For more than five years, mainstream media has been obsessed with two false but compelling stories: (1) there is a national reading crisis caused by balanced literacy programs that rely on three cueing, and (2) the solution is the “science of reading” (SOR).

So it is no surprise that a working paper on the outcomes from a right-to-read lawsuit in California has prompting immediate high-profile coverage in The Hechinger Report and The New York Times.

Before I examine the paper itself, let’s remind ourselves of two foundational aspects of the SOR movement that is primarily media- and politically based.

First, The Reading League has established what counts as “scientific”:

Second, advocates for SOR instruction such as NCTQ promise that SOR policy and practices will result in 90% of students reading at grade level proficiency:

Reading Foundations: Technical Report

 


If we maintain the essential foundations established by the SOR movement itself, we must conclude that the working paper itself should garner no media coverage because it fails to meet the standard of “scientific” and that even if we consider the findings of the paper credible, SOR policy has significantly failed in CA:

Now I want to unpack why the paper should never be covered at this level and with such a positive spin by journalists (including within the paper itself).

The most important issue is that a working paper is not peer-reviewed or published, thus not “scientific” per expectations identified above:

About EdWorking Papers

 

And as noted by Barshay: “The working paper, ‘The Achievement Effects of Scaling Early Literacy Reforms,’ was posted to the website of the Annenberg Institute for School Reform at Brown University on Dec. 4, 2023. It has not yet been published in a peer-reviewed journal, and may still be revised.”

Next, since there is a great deal of misinformation in the paper about NAEP and literacy, we should be concerned that the authors have backgrounds in social studies and economics, not literacy:

For scholars and journalists, not knowing enough to know what you don’t know can erode the credibility of research and journalism.
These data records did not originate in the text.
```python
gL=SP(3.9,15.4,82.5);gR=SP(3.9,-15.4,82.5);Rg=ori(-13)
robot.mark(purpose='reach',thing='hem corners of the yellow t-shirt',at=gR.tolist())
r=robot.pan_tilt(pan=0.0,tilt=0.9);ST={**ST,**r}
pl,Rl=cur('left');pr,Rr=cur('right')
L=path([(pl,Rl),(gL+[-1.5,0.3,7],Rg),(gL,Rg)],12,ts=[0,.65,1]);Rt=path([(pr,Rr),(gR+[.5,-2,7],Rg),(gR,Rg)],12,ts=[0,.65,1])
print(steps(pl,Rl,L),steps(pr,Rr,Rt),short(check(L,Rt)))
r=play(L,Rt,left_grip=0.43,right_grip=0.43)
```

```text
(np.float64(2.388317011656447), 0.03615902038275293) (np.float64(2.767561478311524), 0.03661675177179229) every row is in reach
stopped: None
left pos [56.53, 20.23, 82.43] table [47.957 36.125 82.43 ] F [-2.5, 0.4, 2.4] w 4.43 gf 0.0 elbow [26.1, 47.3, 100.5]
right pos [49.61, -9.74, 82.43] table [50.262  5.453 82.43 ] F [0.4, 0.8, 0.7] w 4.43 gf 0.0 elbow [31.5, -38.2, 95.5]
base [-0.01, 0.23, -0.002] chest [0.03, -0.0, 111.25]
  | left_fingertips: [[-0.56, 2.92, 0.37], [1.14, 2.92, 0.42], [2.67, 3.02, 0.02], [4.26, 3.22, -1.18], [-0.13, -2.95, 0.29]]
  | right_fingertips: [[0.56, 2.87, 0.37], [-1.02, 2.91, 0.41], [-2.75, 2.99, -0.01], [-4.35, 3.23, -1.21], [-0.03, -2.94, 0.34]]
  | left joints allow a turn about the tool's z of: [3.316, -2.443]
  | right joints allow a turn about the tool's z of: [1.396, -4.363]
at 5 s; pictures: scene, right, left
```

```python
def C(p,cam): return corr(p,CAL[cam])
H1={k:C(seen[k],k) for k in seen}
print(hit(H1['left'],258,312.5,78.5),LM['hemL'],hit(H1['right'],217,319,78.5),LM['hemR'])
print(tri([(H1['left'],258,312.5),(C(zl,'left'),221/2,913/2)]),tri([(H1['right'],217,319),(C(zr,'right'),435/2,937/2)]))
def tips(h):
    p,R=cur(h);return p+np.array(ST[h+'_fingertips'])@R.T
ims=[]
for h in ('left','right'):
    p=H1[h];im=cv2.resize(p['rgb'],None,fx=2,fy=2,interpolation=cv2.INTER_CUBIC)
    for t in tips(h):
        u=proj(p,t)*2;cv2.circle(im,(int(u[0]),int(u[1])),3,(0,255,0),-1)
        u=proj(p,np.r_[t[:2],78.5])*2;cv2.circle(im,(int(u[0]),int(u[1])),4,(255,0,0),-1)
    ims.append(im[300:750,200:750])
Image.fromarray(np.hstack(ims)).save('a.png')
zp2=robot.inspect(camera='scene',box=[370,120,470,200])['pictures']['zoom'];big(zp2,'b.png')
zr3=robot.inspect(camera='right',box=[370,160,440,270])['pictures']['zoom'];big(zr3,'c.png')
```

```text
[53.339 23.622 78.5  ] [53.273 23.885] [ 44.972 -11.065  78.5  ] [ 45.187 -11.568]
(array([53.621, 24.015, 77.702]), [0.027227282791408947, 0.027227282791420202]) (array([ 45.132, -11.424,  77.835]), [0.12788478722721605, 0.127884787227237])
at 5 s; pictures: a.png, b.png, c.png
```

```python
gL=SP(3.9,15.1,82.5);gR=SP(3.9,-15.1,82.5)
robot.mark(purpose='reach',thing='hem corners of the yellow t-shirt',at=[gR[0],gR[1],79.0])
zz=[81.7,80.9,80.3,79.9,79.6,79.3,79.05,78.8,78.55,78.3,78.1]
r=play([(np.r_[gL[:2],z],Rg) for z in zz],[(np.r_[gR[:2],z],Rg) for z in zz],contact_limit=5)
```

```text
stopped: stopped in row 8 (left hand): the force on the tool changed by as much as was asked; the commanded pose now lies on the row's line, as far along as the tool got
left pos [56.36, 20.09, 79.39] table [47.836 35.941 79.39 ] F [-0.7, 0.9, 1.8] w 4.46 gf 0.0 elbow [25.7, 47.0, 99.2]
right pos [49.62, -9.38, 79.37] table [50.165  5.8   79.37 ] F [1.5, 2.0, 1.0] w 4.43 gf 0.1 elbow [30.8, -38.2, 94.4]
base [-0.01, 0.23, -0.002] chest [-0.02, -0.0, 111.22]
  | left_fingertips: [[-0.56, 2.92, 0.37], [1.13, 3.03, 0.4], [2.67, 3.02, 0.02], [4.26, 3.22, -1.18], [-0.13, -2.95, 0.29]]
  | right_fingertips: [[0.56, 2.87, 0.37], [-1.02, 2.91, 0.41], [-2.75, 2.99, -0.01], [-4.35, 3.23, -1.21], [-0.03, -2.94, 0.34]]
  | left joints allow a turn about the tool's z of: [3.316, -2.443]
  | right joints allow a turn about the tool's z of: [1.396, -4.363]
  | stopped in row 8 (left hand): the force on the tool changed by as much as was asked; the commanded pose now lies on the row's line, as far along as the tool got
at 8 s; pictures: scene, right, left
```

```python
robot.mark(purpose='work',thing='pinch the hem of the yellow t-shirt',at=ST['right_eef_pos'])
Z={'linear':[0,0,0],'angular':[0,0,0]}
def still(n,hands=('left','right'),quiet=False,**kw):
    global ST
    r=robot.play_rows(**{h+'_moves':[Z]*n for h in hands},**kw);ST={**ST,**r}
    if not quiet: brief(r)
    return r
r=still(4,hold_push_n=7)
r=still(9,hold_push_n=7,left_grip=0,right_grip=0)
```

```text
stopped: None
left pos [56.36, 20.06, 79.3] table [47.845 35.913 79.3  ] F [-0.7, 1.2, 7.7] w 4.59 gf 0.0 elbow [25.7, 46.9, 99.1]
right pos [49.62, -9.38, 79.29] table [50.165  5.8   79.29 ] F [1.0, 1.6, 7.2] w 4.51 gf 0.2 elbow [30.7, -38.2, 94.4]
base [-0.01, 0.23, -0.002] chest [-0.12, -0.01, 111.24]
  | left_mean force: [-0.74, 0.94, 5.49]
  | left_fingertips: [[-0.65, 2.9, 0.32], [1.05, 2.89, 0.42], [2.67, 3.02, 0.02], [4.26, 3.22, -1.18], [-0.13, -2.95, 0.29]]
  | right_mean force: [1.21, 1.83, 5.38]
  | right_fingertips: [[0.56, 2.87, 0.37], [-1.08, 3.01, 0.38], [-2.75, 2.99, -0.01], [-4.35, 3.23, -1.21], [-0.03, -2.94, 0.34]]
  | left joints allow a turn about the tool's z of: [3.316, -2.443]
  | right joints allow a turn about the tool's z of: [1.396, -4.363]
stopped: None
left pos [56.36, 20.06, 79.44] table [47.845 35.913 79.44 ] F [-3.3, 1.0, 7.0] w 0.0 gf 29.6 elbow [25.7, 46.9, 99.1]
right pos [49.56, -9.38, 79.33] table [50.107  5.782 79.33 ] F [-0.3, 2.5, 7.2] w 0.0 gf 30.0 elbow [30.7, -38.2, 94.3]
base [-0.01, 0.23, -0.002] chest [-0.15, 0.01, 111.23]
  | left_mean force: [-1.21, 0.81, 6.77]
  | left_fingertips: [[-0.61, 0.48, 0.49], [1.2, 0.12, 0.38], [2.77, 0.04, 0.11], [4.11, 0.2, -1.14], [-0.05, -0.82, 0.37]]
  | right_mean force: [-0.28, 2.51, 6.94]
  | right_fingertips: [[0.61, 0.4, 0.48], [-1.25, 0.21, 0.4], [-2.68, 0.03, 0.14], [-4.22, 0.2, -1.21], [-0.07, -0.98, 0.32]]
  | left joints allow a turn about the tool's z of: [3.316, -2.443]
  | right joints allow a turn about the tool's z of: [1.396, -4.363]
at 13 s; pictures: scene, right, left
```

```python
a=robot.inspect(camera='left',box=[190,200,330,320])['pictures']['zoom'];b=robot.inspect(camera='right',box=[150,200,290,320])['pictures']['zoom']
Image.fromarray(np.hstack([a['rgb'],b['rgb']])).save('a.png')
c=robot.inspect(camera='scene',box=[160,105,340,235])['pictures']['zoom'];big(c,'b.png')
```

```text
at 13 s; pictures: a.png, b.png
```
This paper represents misrepresentations far too common in both research and media—misunderstanding NAEP reading proficiency:

Since “Basic” and not “Proficient” approximates grade level reading proficiency, NAEP data show that about 2 out of 3 students are at or above proficiency—not 1 out of 3.

Whether or not the US has a reading crisis and how scientific research can address reading proficiency in the US is negatively impacted by this simple fact: There is no standard metric for “proficiency” in reading, and NAEP along with each state sets the cut scores for proficiency differently.

Another misrepresentation or oversimplification in the paper is the failure to define clearly what counts as SOR as well as recycling oversimplified characterizations of whole language and balanced literacy:

At the center of misrepresenting reading theory and practices, this paper again significantly skews both what three cueing is and how it has or hasn’t impacted reading proficiency. [1]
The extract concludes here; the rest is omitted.